So, I promised you a little look into the behind the scenes of the making of my cookbook and here it is. I decided to do this post to allow you, my loyal readers, a little look into what it takes to create a cookbook. This is a bit of a lengthy post so I would suggest you get yourself a cup of tea and read it when you have a bit of time to spare. Because I did all the cooking, shooting, styling and writing myself, I completely enveloped myself in the process and learned such an enormous amount in the 4 months it took to put together this cookbook. I can, quite honestly say, that I had no idea how much work it would be but I decided to be as organised as I possibly could be and immediately set up a shooting schedule for the 3 months I had to shoot and style all the dishes. What’s also important to note is that I didn’t just cook the dishes once. I cooked each at least 3 times and if after 3 times the recipe didn’t work, it would be thrown out and a new one would be added. On average I cooked approximately 10-15 recipes a week. It’s safe to say that my family and friends ate like kings during those 4 months.
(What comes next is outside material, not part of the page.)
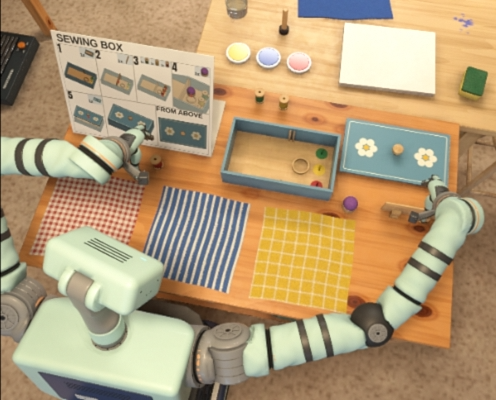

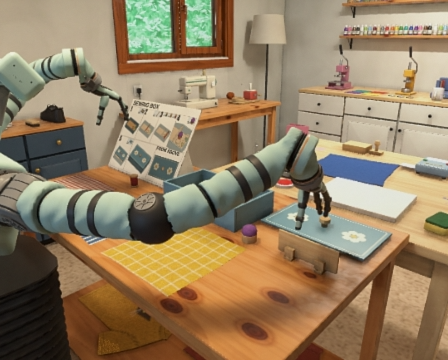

Let’s start at the beginning though. I sent Penguin Books SA my manuscript in April 2011 and after a lengthy process of meetings, throwing ideas around and signing contracts, I eventually started the actual work in August 2011. My deadline was 1 December 2011 so I had 4 months to create this book, from scratch. Together, my team at Penguin and I decided that we would only include 21 recipes from the blog into the book which meant that I needed to create at least 80 new recipes. At the end, it turned out to be 82 new recipes (a total of 103 recipes in the book). My idea for my first book was that it should be a general cookbook. One that you can reach for in any scenario. Weeknight meals, fancy dinner party ideas and food to feed a crowd. I wanted all of that to be included in this book. I decided to create 8 chapters, everything from Salads, Light Meals & Starters to Baked Goods and Dessert.
As I had already sent “Recipe Ideas” (a list of approximately 180 recipes) in my manuscript, I simply scratched the ones I didn’t feel would fit into the book and started developing the recipes for the ones I really wanted in the book. When developing the recipes, I approached it pretty much exactly the same way as I do when developing recipes for my blog. I let my own wants, needs and cravings guide me. Very selfish, I know, but it works! I know what I like to eat and as I like so many different cuisines and styles of cooking, the food I cook usually has general crowd appeal. As I wanted the food to be accessible I decided to create most of the recipes as simply as possible by using only ingredients I found in my local supermarkets. Here and there a recipe calls for a specialty ingredient but in general you can find majority of what you’ll need at a good supermarket. As mentioned above, each recipe was tested 3 times (some I had tested before so I just finalised the recipes and made sure of quantities, etc.) and I started working through my shooting schedule methodically.
One of the problems I had at that stage was that my prop cupboard was relatively bare and I knew I had to sort that out quickly. Because I didn’t have the budget to buy all new props, I decided to hire some beautiful goodies from In Good Company. I got stunning crockery, cutlery, glass ware and cake stands and I have to be honest, when I had to return them I was very sad. They really have stunning stuff. The amazing people from Le Creuset also allowed me to use some of their stunning products and I had such fun creating photos around the beautiful pots, pans and cocottes. Throughout the 4 months I also bought a lot of my own props and fabrics and have loved seeing my prop cupboard grow and grow.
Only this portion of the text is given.